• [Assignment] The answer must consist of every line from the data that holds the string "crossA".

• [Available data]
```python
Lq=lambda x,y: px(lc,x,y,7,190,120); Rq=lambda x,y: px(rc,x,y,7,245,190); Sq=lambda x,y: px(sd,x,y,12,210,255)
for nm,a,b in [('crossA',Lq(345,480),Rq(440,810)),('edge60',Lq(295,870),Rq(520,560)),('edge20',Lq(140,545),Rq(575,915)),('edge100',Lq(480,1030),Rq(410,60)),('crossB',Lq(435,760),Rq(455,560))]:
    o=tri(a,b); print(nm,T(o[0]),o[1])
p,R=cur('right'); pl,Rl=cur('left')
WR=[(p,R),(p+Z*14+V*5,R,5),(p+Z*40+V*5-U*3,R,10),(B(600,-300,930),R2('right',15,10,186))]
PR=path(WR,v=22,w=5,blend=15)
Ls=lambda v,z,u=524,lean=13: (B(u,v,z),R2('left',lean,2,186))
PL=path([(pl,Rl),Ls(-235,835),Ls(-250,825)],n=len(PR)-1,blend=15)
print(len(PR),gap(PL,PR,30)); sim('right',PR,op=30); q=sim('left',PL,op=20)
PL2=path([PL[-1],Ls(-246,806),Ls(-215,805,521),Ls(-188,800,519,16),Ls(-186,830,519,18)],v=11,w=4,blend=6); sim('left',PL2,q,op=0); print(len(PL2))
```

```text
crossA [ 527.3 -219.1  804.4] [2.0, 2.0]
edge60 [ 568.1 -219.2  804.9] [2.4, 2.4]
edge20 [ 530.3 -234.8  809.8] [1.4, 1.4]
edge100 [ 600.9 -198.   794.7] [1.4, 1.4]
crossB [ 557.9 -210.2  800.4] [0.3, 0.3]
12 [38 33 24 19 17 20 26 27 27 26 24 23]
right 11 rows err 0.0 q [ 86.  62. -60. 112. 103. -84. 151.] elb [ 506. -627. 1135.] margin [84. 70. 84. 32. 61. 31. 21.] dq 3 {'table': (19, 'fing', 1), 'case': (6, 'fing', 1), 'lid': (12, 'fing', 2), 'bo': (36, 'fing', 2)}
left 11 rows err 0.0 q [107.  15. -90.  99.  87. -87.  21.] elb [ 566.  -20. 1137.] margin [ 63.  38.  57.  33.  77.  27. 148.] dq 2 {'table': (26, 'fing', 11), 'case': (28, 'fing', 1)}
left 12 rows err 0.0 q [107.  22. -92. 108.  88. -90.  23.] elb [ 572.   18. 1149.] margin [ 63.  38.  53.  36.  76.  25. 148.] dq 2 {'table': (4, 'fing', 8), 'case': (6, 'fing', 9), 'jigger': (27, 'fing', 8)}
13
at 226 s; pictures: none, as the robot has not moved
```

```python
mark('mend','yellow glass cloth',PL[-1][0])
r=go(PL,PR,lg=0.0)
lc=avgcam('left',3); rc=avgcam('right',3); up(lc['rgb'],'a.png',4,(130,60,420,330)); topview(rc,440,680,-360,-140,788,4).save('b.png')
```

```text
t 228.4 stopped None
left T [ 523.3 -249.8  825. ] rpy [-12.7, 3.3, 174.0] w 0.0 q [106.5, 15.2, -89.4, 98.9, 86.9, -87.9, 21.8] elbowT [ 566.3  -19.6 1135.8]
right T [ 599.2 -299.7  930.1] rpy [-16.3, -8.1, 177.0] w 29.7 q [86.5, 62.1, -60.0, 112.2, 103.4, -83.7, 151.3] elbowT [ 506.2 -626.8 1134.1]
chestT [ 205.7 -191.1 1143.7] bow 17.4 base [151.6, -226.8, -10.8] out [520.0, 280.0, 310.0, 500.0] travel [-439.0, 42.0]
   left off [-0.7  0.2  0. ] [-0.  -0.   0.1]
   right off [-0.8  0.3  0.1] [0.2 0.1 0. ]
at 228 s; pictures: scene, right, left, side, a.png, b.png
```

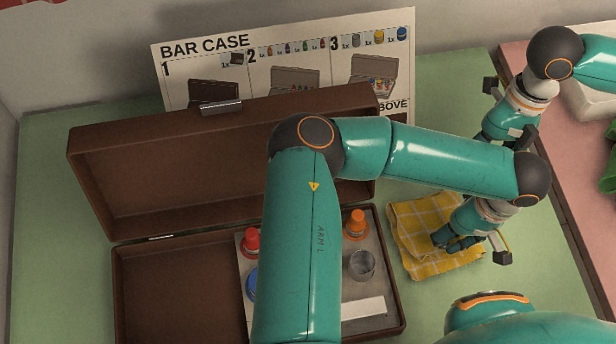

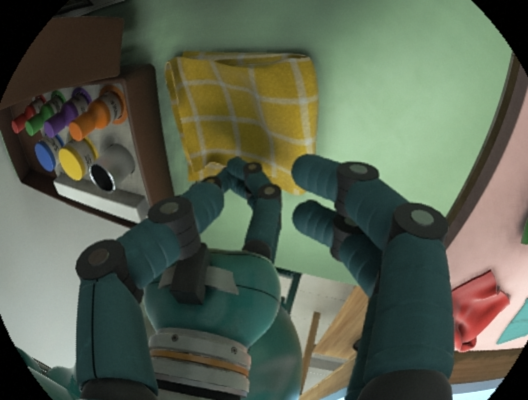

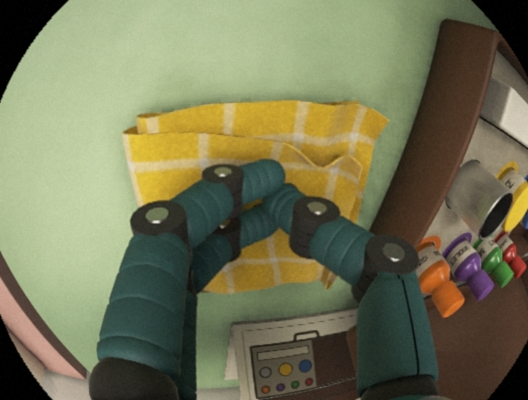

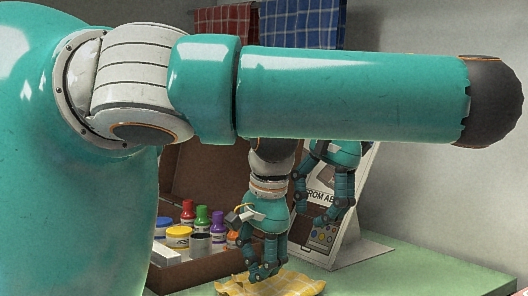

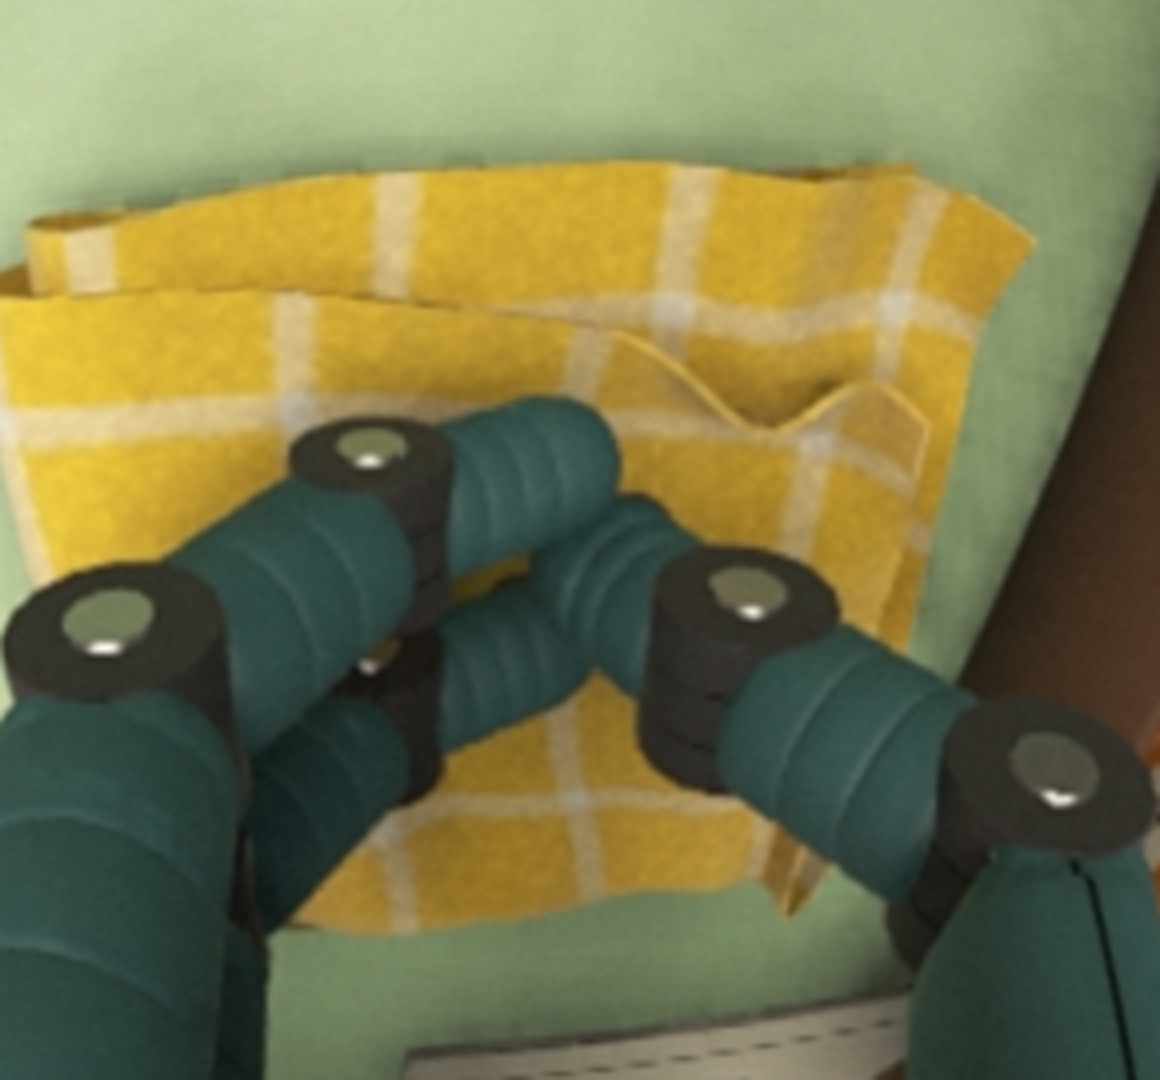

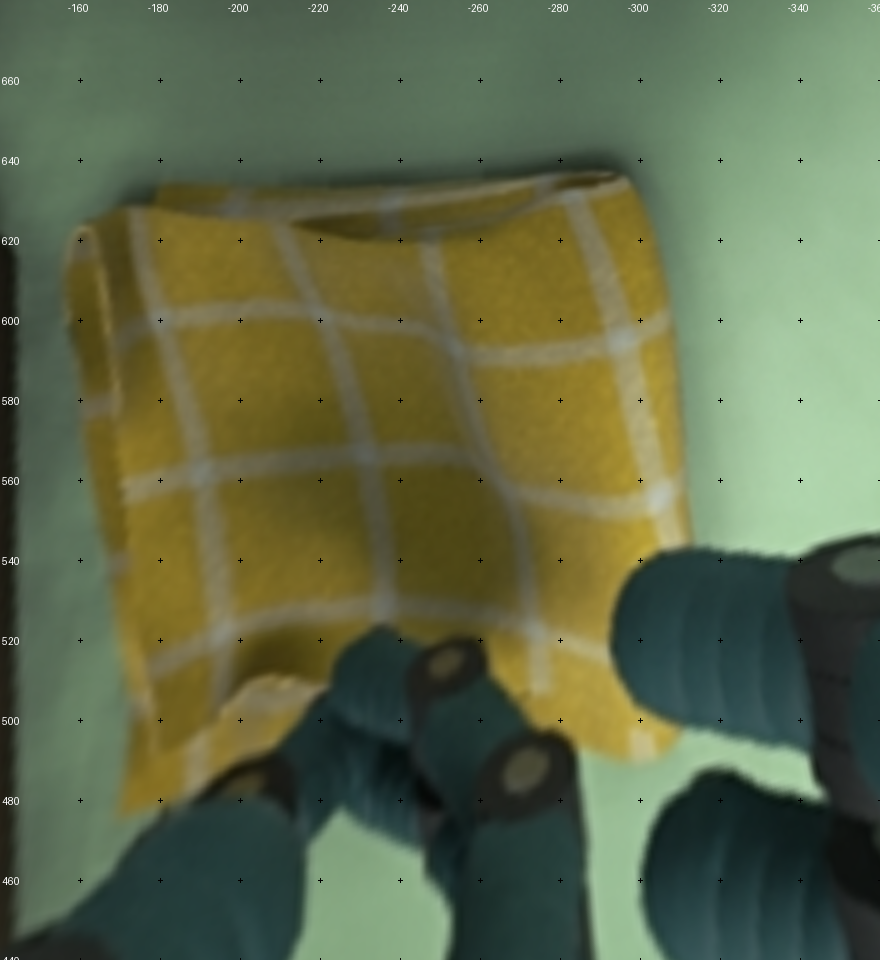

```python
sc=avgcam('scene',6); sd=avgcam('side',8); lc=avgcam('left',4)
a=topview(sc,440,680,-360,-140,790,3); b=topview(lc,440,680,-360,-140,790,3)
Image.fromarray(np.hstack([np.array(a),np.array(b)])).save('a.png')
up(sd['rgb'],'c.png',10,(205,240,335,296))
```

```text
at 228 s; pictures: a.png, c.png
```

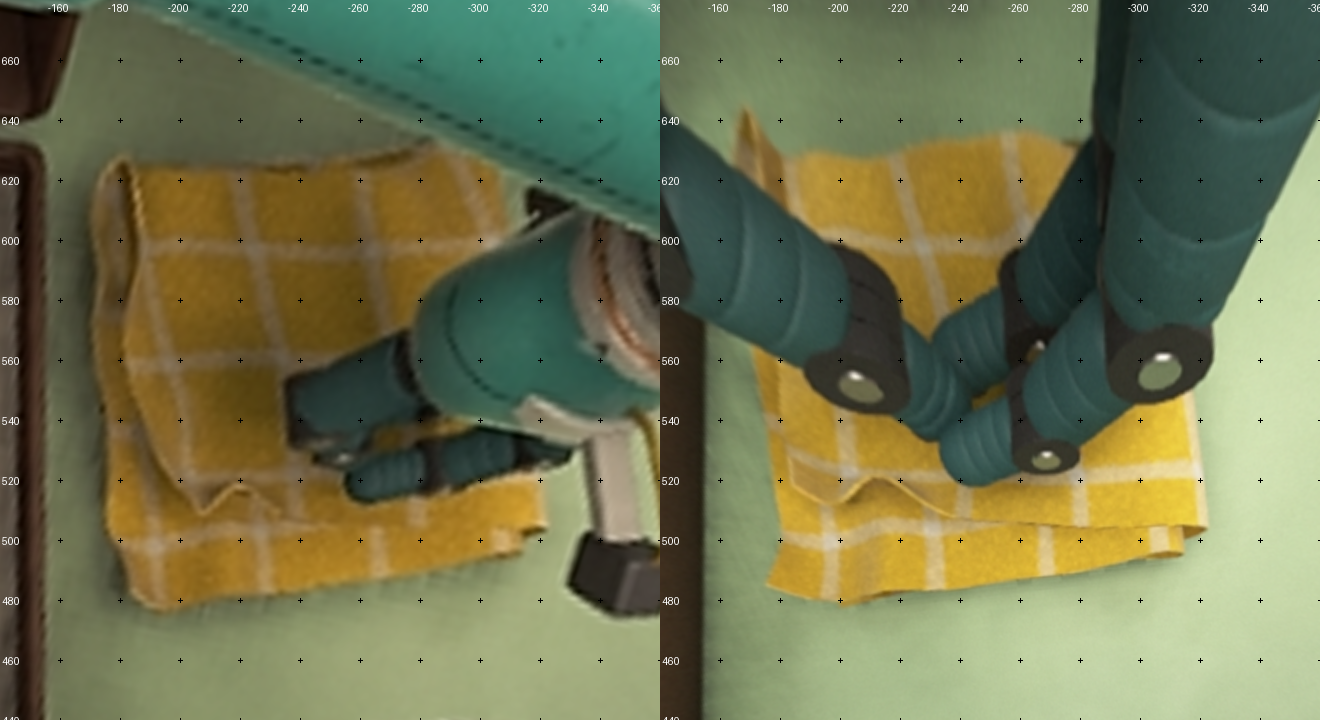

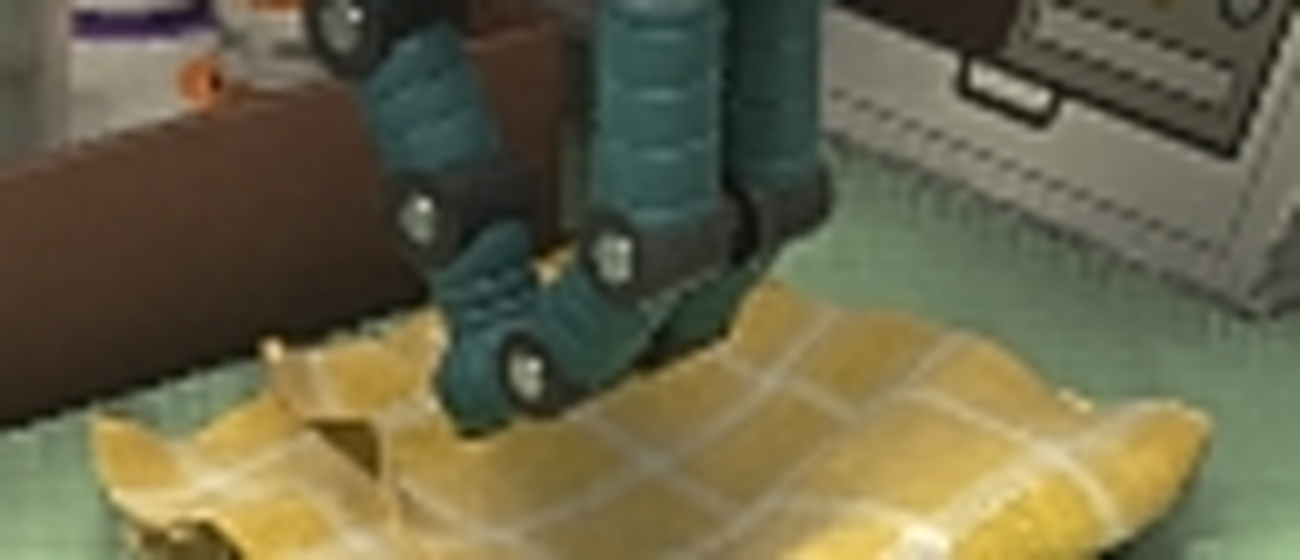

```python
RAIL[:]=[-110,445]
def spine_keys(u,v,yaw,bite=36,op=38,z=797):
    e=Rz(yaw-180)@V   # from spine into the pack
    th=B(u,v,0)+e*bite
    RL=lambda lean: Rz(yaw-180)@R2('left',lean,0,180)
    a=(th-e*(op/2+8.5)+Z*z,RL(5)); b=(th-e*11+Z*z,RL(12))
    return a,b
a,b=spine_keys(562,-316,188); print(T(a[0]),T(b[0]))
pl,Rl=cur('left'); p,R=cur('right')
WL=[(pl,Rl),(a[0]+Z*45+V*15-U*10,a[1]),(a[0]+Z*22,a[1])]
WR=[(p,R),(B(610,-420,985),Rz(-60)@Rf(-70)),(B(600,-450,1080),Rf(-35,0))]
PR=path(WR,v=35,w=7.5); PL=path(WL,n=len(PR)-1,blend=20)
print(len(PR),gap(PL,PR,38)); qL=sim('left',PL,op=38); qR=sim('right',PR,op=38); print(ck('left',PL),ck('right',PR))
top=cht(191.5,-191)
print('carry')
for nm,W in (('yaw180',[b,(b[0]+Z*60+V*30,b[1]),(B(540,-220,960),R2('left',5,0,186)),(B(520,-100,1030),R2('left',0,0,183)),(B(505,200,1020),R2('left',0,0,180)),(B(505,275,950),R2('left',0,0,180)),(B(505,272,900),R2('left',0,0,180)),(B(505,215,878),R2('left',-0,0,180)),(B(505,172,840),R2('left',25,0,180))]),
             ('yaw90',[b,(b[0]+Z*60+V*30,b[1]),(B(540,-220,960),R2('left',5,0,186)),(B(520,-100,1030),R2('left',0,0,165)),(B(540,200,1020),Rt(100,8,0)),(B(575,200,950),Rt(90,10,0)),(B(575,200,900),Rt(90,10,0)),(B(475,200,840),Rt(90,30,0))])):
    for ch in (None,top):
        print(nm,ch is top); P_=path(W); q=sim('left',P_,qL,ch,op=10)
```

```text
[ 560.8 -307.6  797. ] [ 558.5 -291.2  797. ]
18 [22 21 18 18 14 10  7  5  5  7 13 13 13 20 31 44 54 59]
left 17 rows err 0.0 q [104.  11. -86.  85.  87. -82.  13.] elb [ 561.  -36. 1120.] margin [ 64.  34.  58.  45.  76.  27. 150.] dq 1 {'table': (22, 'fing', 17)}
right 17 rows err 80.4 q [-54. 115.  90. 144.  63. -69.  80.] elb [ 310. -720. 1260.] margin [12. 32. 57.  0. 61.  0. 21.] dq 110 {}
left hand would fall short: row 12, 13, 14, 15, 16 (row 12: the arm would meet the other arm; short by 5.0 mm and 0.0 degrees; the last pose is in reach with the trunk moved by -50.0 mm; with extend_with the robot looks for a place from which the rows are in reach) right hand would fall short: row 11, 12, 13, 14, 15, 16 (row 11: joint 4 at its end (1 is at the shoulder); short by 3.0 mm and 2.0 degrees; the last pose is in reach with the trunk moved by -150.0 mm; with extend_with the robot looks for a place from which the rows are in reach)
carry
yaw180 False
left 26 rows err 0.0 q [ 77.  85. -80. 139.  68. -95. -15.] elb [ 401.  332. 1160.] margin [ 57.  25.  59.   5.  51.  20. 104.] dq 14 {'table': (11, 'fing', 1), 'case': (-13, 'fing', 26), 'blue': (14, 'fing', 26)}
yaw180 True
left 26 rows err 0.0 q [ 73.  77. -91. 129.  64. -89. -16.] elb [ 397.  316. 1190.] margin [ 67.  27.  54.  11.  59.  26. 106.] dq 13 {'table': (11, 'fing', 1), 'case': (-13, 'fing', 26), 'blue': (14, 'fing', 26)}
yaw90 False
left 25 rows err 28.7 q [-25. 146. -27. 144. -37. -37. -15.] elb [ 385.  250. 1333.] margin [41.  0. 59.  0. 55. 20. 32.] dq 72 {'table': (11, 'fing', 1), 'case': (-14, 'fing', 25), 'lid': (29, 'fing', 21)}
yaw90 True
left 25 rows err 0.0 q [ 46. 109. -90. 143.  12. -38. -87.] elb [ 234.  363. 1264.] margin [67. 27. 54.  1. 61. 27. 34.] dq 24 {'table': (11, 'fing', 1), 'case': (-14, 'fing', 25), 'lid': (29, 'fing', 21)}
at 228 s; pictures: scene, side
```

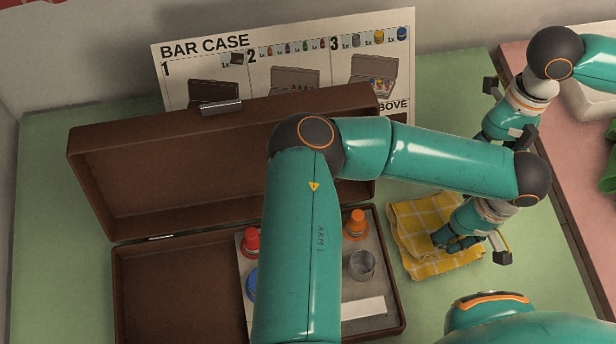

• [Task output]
for nm,a,b in [('crossA',Lq(345,480),Rq(440,810)),('edge60',Lq(295,870),Rq(520,560)),('edge20',Lq(140,545),Rq(575,915)),('edge100',Lq(480,1030),Rq(410,60)),('crossB',Lq(435,760),Rq(455,560))]:
crossA [ 527.3 -219.1  804.4] [2.0, 2.0]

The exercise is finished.